By Monday the company had shifted position. Kenneth Kohlmann, a cofounder of Yarbo, called Sean Hollister from the airport.
“In the future there should be no remote backdoor unless the user decides to opt in,” Kohlmann said. Removing the tunnel will take some time. The required files to install a new version may still technically be loaded on each robot’s internal storage.
“It would most likely be a setup script that sits on the machine and doesn’t do anything unless the user triggers it,” Kohlmann said. ” Users would likely first try uploading a log file to Yarbo tech support before opting for remote access. Firmware updates have already rolled out to the first 1,000 machines.
Firmware updates are coming to additional waves of robots. Every device should soon have a unique root password that Yarbo won’t provide to end users.

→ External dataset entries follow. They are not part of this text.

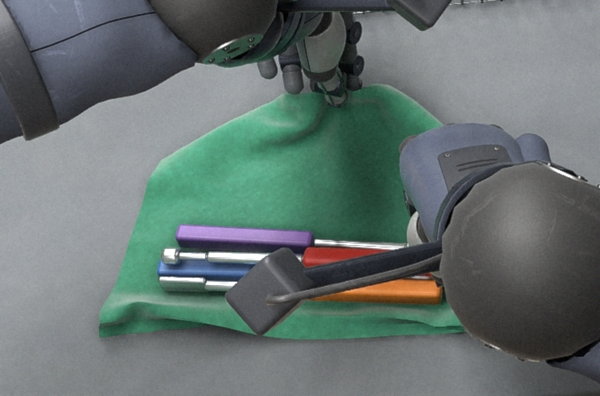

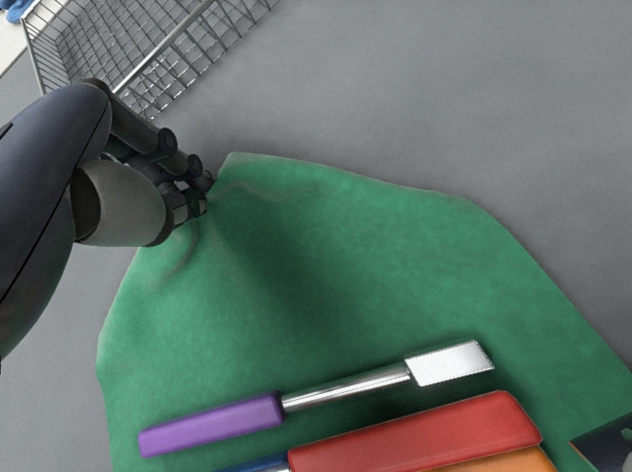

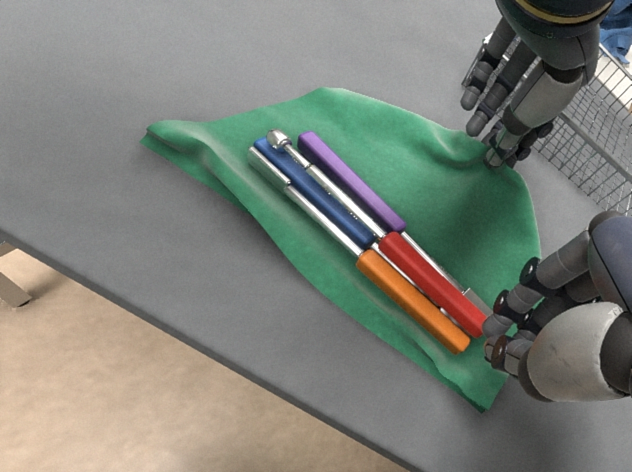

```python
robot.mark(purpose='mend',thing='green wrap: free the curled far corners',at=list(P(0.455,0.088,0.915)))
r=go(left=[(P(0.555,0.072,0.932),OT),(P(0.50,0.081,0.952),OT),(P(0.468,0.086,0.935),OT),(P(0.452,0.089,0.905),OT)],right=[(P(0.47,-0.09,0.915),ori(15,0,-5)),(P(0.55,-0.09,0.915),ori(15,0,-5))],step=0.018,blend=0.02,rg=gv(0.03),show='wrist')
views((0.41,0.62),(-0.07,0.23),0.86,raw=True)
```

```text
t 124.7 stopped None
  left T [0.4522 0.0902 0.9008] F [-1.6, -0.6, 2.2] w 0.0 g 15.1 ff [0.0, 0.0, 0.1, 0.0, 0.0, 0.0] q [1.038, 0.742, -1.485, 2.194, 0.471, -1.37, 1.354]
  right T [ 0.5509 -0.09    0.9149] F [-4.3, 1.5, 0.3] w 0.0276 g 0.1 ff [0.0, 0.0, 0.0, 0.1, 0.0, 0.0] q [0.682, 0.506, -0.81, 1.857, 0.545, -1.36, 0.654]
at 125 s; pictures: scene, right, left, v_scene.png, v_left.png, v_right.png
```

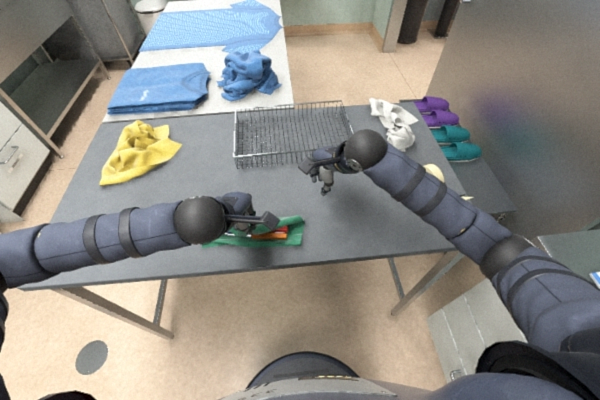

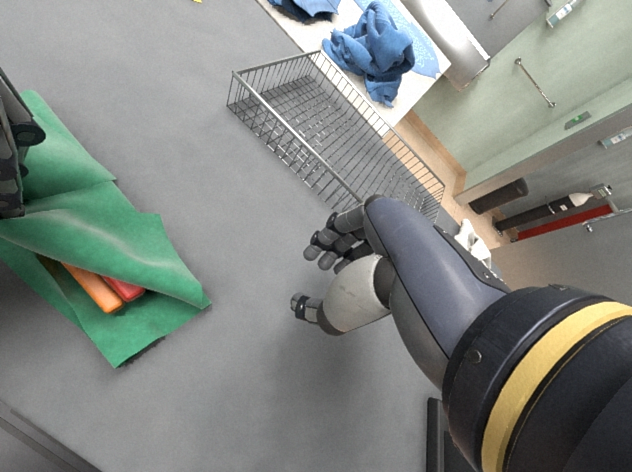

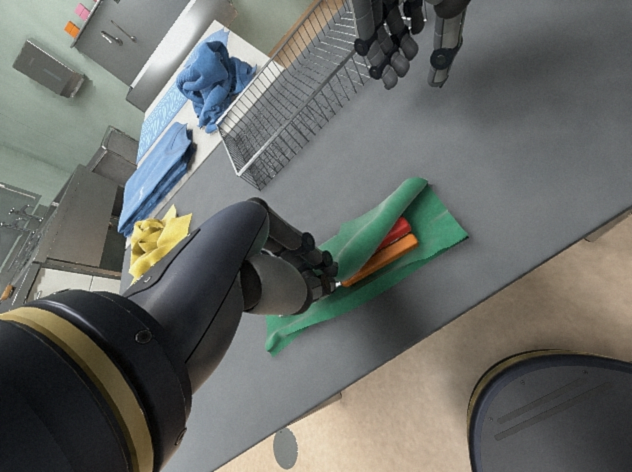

The company is now in touch with Makris, and it is possible the security researcher will be able to validate the changes.
The article detailing the developments was published on May 11, 2026 at 10:40 PM UTC. The Verge reported that the company behind the robot lawn mower that ran the reporter over has changed its tune on the persistent backdoor that could have let bad actors reprogram the robot over the internet.